Most importantly, they saw themselves reflected in the tradition. Representation is often discussed in abstract political language. At the BPIR, it felt tangible.
A child watching a Black cowboy ride into the arena is not simply watching entertainment. They are witnessing possibility.
That may be one of the rodeo’s greatest forms of cultural preservation: not simply remembering the past, but making sure the next generation can imagine themselves inside the future.
VI. The Dirt Matters
One of the most unexpected lessons of the series came from something most spectators never think about: the dirt itself.
Champion rider Tim Walker explained it beside the Memphis arena rail with the seriousness of a craftsman discussing tools. Proper rodeo dirt matters.
“Too dry, and it becomes dangerous. Too slick, and horses or riders can lose footing. Proper moisture and texture help animals turn, stop, and run safely while giving competitors confidence beneath their boots.”
Barrel racing – Photo by Milton Kirby
Until that moment, dirt had seemed incidental.
Instead, it revealed itself as foundational.
That realization became symbolic of the BPIR itself.
Much of what makes the rodeo work happens quietly beneath the surface.
The labor.
The planning.
The preparation.
The mentorship.
The institutional memory.
Like the arena dirt, those invisible layers support everything above them.
VII. The Guardians: Bullfighters and Barrelmen
That same principle applies to another group often overlooked by casual fans: the rodeo clowns, barrel men, and bullfighters.
Their role combines athleticism, timing, courage, and instinct.
Bullfighter’s protecting a dismounted rider – photo by Milton Kirby
“Their work is not just theatrical. It is tactical.”
Historically, rodeo clowns began primarily as entertainers.
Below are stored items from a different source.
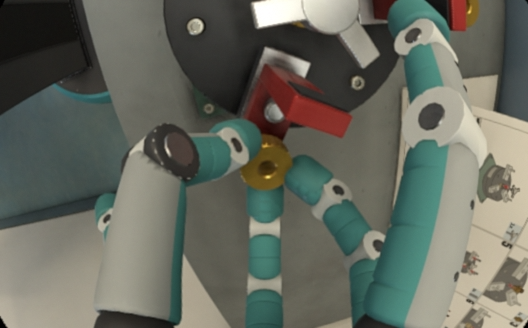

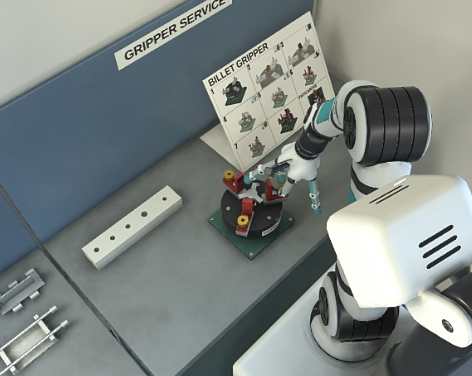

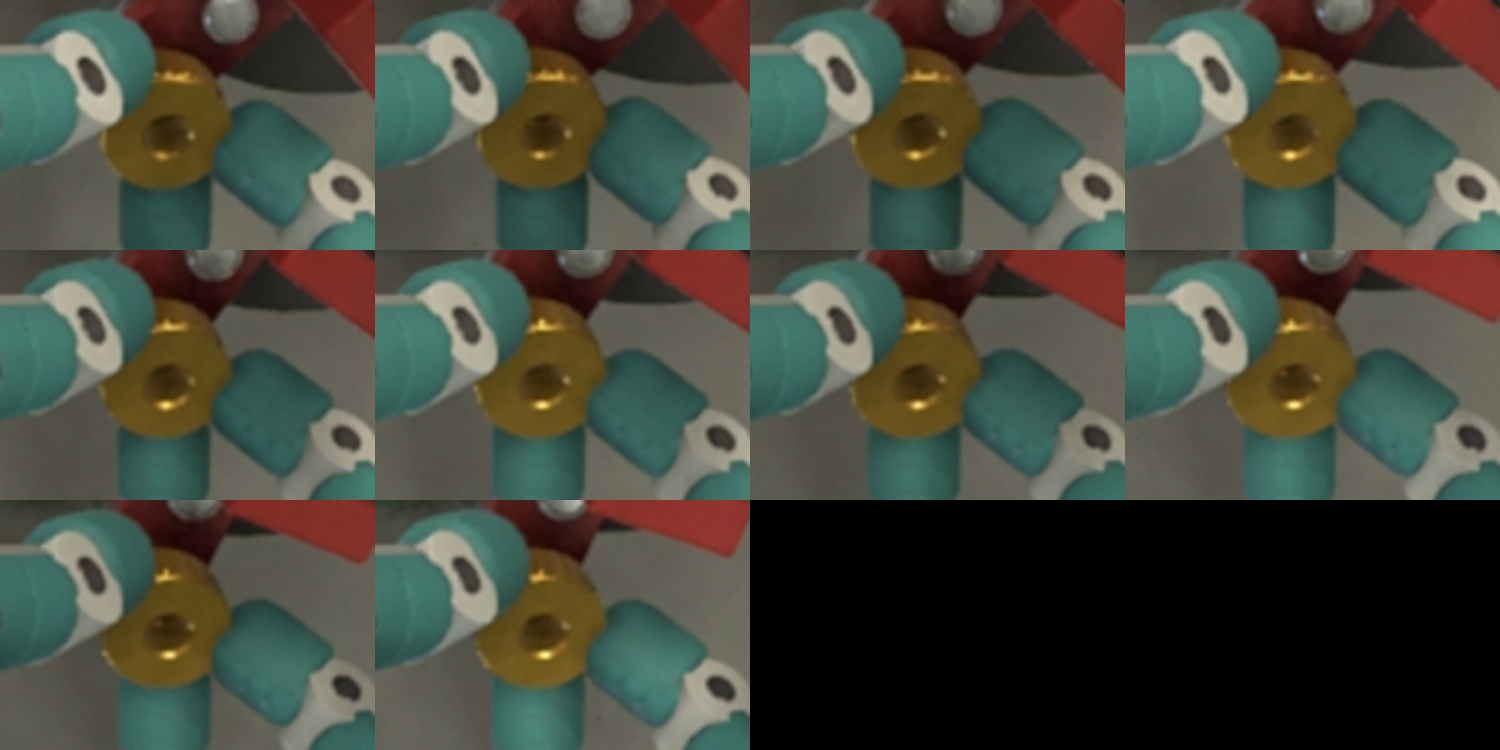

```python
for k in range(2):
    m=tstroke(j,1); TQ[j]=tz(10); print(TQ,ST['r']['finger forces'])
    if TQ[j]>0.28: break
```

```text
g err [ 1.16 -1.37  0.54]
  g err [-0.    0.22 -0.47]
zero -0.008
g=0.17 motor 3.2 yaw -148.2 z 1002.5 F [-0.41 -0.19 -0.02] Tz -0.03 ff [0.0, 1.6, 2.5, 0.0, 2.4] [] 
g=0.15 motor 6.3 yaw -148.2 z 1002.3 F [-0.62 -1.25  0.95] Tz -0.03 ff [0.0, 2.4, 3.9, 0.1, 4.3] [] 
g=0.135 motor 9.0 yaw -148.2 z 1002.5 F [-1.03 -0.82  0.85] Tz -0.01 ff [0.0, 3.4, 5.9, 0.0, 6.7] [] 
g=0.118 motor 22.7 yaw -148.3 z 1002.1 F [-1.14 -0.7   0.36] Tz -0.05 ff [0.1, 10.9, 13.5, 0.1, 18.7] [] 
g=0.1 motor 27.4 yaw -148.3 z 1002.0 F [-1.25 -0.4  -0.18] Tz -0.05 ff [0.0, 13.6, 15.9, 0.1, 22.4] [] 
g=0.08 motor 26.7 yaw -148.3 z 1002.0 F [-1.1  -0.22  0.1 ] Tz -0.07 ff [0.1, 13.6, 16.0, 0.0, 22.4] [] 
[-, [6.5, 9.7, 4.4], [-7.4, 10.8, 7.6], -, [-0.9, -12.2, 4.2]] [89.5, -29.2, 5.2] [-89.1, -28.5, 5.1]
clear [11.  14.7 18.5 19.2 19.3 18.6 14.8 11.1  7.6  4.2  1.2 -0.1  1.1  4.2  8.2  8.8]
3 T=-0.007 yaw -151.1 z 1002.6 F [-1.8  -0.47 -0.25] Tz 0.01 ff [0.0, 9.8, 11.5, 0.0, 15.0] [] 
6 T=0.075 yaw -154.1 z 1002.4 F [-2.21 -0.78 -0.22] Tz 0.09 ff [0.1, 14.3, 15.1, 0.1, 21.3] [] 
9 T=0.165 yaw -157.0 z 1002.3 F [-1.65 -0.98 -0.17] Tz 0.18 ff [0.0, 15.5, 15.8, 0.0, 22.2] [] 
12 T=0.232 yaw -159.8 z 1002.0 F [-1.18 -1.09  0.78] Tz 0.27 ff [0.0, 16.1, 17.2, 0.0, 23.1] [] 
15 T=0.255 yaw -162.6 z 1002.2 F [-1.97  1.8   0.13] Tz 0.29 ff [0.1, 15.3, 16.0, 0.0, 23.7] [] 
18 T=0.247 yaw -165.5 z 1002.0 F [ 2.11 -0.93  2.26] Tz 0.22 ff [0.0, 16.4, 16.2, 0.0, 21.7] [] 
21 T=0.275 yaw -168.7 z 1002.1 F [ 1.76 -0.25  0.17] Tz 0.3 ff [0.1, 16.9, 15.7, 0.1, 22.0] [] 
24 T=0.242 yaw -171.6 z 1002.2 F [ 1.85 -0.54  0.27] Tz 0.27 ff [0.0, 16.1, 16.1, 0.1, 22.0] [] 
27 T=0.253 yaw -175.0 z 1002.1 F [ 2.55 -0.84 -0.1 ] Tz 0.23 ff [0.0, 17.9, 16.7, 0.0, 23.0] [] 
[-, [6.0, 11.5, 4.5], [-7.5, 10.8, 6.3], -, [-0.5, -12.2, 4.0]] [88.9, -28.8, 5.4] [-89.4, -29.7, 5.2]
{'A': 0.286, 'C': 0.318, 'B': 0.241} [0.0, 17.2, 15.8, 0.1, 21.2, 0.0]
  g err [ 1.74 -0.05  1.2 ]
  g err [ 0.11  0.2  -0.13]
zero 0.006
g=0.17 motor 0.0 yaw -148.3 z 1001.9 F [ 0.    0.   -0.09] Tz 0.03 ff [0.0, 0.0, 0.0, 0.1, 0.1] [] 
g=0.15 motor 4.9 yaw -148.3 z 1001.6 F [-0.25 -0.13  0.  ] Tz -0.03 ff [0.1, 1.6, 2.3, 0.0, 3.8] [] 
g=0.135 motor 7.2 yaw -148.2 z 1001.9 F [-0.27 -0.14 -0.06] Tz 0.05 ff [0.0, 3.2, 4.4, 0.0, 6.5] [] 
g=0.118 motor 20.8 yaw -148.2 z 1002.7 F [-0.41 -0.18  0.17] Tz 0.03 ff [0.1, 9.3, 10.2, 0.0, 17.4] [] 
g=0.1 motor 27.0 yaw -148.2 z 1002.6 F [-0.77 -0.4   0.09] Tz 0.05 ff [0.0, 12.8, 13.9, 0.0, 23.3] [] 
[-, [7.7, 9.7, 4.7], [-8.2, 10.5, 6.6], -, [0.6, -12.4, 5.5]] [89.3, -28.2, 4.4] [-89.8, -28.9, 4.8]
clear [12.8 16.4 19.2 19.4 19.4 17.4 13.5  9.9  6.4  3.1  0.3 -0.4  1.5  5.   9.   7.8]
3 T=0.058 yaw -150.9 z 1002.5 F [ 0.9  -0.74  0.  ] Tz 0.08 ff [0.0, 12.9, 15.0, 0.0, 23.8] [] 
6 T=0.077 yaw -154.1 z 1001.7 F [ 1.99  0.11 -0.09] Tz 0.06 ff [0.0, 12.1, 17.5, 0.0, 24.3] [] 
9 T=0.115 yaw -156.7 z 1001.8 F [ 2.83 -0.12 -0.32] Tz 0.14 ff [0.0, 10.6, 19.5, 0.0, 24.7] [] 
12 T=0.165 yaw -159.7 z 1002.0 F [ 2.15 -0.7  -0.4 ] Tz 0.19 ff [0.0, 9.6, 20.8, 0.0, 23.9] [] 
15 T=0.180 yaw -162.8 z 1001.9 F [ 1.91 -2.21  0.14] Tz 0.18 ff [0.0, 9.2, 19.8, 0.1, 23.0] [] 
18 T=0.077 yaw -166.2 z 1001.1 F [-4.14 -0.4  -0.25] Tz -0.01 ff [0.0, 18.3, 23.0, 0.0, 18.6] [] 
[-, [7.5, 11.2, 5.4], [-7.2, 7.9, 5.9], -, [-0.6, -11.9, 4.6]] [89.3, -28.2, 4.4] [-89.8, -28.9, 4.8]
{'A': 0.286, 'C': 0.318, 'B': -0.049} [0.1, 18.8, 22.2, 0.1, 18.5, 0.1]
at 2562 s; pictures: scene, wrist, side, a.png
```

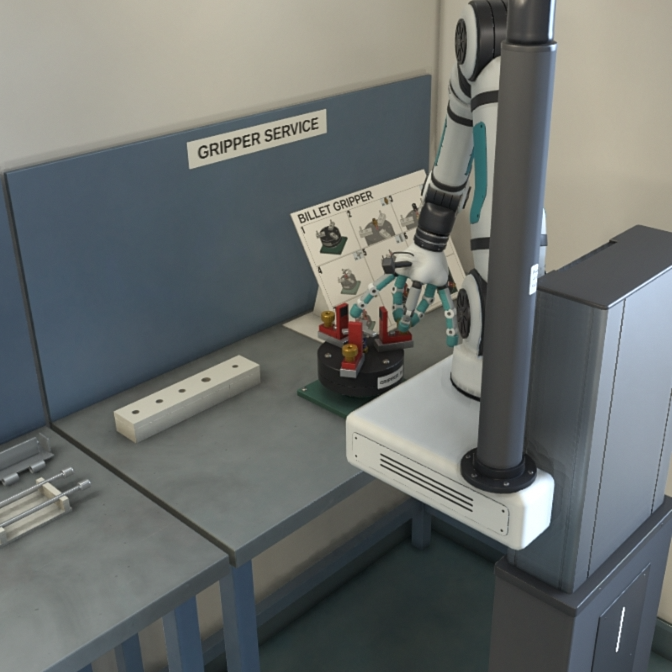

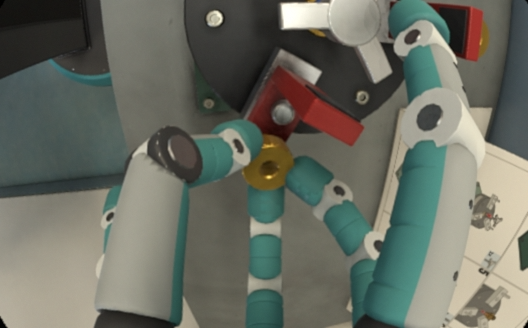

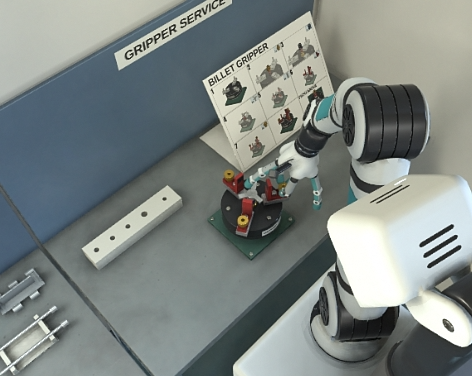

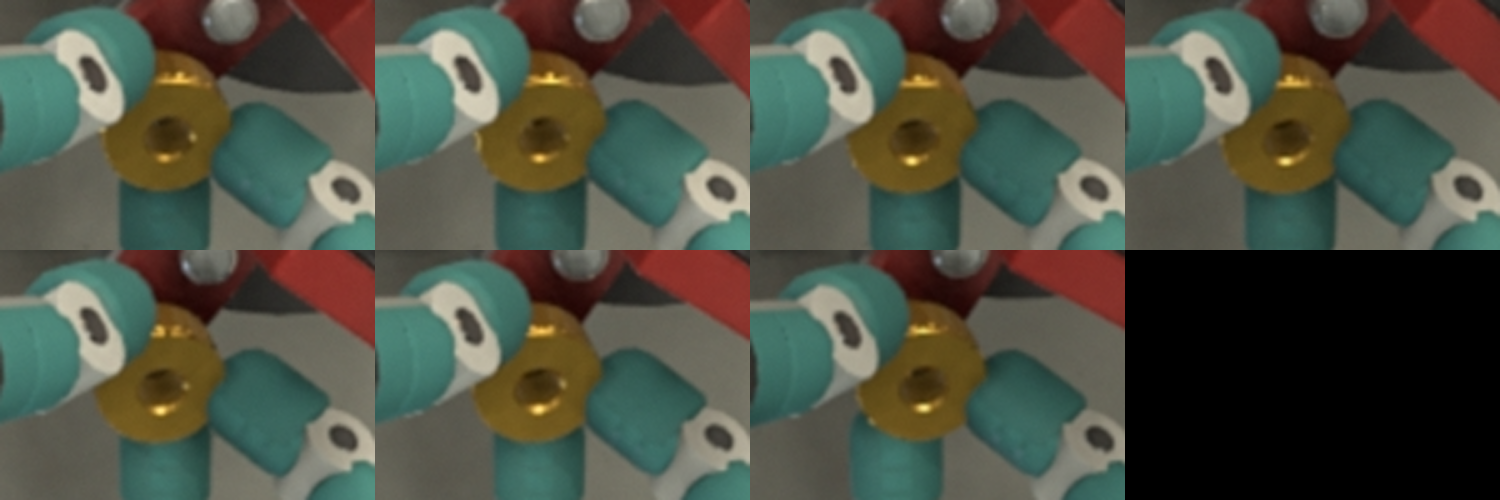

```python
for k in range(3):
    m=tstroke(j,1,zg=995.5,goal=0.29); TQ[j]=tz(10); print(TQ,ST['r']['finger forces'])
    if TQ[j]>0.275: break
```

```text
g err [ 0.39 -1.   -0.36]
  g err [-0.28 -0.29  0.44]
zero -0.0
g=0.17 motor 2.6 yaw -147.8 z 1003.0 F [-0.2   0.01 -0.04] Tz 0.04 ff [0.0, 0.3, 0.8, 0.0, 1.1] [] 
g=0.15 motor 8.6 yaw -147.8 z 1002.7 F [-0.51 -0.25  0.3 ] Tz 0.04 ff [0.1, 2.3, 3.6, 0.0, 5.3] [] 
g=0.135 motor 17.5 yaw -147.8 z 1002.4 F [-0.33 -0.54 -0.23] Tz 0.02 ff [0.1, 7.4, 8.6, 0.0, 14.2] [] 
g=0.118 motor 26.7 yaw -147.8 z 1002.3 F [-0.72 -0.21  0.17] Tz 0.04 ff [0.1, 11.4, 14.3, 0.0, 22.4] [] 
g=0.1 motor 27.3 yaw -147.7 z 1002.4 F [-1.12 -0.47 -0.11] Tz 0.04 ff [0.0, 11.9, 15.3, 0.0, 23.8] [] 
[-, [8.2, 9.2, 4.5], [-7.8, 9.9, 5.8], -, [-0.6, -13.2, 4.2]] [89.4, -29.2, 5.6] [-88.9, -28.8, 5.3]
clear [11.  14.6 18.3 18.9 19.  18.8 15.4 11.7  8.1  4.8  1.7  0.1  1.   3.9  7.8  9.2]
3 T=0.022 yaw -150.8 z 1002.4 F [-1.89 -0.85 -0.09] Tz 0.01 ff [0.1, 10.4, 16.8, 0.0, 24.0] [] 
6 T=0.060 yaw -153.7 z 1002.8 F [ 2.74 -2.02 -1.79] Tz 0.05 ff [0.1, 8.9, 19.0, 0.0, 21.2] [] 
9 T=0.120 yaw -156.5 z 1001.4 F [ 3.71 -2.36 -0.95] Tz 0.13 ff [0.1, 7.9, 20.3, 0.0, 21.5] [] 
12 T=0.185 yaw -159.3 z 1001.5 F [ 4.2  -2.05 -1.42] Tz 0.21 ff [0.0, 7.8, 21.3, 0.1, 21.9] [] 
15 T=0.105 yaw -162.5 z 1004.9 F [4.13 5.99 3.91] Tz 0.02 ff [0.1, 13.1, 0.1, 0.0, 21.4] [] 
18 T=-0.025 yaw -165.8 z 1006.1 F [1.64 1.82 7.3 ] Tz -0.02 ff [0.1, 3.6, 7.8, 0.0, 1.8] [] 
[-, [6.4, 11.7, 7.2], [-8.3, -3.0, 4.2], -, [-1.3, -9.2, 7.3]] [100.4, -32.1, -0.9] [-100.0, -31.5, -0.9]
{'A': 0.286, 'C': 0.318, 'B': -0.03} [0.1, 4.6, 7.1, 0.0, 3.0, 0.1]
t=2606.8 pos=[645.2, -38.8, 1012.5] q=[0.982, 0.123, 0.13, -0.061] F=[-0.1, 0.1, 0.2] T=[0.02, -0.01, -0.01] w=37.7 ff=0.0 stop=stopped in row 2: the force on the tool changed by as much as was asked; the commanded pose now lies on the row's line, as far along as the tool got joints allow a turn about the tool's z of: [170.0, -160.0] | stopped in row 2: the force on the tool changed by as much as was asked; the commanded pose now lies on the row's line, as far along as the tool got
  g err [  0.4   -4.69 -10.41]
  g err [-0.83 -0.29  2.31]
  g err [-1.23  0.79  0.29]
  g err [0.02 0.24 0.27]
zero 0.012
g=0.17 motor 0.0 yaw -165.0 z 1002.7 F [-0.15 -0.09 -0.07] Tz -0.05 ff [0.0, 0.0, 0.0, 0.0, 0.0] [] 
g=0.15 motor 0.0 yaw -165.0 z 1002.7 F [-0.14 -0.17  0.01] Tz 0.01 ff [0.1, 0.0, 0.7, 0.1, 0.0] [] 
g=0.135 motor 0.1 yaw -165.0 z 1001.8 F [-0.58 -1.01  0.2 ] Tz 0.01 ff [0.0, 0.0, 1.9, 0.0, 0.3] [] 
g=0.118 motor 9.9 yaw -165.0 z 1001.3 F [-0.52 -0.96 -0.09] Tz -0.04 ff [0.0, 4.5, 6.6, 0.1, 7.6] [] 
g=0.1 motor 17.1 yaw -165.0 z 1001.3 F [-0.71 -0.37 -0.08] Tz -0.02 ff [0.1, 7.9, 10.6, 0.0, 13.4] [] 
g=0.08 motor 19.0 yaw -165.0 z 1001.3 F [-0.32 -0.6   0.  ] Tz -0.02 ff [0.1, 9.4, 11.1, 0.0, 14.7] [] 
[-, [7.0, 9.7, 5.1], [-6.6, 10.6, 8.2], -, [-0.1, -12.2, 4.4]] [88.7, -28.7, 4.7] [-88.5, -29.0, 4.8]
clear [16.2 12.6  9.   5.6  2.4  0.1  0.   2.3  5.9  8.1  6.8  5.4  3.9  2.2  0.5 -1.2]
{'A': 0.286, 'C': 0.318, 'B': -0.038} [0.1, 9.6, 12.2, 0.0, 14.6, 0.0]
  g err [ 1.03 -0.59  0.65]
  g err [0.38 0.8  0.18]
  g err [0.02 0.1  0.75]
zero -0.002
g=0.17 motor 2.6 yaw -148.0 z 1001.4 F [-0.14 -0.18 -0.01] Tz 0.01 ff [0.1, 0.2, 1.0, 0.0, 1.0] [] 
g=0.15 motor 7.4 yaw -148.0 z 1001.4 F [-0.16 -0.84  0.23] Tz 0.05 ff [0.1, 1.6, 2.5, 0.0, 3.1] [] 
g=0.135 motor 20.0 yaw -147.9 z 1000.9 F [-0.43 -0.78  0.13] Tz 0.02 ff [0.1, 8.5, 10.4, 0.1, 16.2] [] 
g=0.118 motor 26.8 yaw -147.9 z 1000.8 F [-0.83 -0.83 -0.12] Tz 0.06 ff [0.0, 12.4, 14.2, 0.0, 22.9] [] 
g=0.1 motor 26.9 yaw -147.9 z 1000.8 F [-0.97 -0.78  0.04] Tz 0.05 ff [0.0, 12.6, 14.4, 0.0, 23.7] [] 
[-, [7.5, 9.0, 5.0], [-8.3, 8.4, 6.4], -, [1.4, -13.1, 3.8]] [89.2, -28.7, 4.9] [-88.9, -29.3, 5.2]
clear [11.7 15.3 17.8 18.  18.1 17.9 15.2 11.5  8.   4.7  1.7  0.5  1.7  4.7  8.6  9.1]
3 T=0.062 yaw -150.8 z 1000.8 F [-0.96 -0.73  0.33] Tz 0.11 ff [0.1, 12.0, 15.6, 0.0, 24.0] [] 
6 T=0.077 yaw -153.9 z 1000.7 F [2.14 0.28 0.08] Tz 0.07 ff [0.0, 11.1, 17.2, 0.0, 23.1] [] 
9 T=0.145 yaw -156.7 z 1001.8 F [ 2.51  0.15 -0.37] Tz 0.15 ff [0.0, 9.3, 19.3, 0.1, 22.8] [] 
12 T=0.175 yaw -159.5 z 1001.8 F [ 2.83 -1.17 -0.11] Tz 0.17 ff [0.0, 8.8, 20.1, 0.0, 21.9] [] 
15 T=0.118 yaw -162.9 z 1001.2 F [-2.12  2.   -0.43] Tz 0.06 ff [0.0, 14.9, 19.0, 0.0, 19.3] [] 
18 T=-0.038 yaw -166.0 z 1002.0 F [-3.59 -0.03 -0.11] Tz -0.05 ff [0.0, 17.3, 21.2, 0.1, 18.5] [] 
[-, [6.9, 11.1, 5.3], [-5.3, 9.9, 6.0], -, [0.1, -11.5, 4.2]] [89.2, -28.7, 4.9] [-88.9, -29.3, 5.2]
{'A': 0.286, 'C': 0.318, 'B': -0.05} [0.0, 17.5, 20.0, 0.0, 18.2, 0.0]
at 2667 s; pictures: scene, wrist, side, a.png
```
But as bull riding evolved into one of rodeo’s most dangerous events, their responsibilities transformed into something far more serious.
Today’s bullfighters routinely place themselves between riders and charging bulls, protecting competitors during the most dangerous seconds after a fall.
At the BPIR, their presence carries additional historical significance.
According to Valeria Howard Cunningham, BPIR became the first, and remains the only, traveling Black owned rodeo to feature professional arena entertainers.
Even within rodeo culture, representation matters.
The BPIR’s commitment to visibility extends beyond champions and headliners. It includes the workers, performers, and protectors whose contributions are often forgotten yet are essential to the show itself.
BPIR professional entertainer engages the audience – photo by Milton Kirby
Every role matters inside the arena. That truth mirrors the larger BPIR experience.
VIII. The Cultural Evolution: Soul Country Music Star
One of the most powerful evolutions under Valeria’s leadership is the integration of Soul Country Music Star, a showcase that blends Black country artistry with the rodeo’s vibrant atmosphere.
“It wasn’t an add on. It was a natural extension of the culture BPIR has always celebrated.”
Black country music is not new. It is foundational. It is lineage. It is the sound of migration, resilience, and rural memory. The Soul Country Music Star competition does not introduce something foreign to the rodeo; it reveals something that has always been there.
In Memphis, the artists brought grit, melody, and storytelling that echoed the same themes the rodeo embodies: resilience, heritage, and pride. Their performances were not intermissions. They were continuations, another expression of who we are.
The competition itself has also become a reflection of perseverance and artistic growth. Season One elevated Kirk Jay to the national spotlight, while Season Two crowned Nathaniel “Mr. Bow Leggs” Dansby, whose journey embodied the resilience celebrated throughout the BPIR itself.
Dansby did not win during the competition’s inaugural season. Instead, he returned. He refined his craft, sharpened his stage presence, and continued building his connection with audiences across the BPIR tour before emerging as the Season Two champion.
That reality speaks to the depth of talent within Soul Country Music Star. The difference between winning and not winning often has less to do with ability than timing, growth, and the simple fact that only one artist can ultimately claim the title each season.
Like the rodeo itself, the competition rewards endurance as much as talent.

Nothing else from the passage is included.